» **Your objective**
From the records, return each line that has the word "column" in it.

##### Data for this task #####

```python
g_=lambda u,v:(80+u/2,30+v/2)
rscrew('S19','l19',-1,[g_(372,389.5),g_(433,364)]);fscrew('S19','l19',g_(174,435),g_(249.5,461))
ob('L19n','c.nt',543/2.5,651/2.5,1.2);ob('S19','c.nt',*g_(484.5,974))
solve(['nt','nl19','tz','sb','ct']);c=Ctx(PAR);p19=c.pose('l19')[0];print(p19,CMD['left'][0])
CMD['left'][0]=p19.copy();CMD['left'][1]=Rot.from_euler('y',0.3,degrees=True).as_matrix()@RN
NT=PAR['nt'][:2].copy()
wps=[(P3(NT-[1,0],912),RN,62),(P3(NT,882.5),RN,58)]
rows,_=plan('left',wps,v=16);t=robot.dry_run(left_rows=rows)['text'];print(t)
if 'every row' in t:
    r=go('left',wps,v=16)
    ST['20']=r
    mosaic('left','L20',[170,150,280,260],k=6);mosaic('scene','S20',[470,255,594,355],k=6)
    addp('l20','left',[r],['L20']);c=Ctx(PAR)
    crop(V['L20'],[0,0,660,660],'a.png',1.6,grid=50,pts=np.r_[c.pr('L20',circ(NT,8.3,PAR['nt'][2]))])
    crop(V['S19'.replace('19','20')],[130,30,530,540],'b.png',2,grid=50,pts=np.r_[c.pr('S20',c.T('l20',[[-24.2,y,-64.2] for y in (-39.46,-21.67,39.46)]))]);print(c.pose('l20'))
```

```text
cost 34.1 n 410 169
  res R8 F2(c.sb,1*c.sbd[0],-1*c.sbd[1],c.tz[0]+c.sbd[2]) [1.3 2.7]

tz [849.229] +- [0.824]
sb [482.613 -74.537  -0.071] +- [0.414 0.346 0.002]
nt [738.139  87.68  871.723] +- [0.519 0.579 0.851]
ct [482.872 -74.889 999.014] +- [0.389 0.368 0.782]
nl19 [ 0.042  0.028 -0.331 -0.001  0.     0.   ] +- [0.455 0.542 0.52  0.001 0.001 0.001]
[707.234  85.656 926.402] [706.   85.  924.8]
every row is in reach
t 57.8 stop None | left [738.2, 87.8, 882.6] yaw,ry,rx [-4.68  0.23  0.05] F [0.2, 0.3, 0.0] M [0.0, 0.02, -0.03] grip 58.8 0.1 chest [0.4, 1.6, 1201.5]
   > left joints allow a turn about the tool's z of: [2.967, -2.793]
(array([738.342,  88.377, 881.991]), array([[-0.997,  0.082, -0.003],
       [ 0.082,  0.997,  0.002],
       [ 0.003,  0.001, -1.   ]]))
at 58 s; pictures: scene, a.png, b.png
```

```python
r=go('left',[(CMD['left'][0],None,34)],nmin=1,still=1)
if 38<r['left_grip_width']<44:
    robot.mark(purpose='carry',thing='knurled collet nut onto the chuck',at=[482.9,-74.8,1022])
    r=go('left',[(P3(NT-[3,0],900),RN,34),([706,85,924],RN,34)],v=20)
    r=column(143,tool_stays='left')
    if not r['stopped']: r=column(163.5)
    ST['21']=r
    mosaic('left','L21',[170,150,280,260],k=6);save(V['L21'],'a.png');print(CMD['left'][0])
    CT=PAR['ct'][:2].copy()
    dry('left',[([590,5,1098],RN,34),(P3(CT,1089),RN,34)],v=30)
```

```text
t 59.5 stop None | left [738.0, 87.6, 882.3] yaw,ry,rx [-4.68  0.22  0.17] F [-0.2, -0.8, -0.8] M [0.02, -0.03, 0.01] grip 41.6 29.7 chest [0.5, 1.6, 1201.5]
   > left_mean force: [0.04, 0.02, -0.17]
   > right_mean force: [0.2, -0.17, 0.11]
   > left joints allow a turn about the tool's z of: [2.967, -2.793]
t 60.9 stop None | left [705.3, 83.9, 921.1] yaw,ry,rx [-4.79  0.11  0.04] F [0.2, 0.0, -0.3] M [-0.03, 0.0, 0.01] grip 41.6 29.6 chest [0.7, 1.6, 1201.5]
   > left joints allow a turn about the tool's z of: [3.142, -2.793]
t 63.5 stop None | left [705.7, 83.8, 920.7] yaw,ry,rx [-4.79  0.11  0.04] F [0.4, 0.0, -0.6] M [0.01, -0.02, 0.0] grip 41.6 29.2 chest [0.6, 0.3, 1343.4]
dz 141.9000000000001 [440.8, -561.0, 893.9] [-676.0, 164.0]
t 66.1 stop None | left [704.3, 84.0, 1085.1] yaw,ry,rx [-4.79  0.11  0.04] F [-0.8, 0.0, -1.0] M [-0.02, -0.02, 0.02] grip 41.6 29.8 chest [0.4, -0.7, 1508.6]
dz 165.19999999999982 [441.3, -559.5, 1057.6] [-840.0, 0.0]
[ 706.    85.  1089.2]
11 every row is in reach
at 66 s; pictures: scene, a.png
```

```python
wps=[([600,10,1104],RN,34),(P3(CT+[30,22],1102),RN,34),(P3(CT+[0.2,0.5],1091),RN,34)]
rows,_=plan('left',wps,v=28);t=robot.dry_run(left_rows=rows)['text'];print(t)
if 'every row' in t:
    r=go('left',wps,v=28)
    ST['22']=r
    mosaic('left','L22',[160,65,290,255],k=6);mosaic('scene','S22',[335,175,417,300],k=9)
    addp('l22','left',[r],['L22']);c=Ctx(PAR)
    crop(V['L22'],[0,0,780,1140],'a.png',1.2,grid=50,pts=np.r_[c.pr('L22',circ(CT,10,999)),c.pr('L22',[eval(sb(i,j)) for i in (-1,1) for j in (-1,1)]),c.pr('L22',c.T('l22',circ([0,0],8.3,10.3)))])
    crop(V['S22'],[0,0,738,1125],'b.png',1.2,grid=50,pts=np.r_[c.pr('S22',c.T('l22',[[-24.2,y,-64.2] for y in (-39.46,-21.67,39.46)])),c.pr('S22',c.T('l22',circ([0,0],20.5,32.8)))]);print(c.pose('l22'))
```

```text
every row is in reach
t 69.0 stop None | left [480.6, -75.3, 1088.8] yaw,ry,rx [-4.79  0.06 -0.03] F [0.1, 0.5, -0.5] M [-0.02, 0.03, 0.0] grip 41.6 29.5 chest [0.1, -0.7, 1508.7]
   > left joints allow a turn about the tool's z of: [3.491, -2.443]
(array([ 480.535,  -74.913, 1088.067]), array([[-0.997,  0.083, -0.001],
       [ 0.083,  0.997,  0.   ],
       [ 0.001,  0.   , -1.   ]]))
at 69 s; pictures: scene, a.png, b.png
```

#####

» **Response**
    r=column(143,tool_stays='left')
    if not r['stopped']: r=column(163.5)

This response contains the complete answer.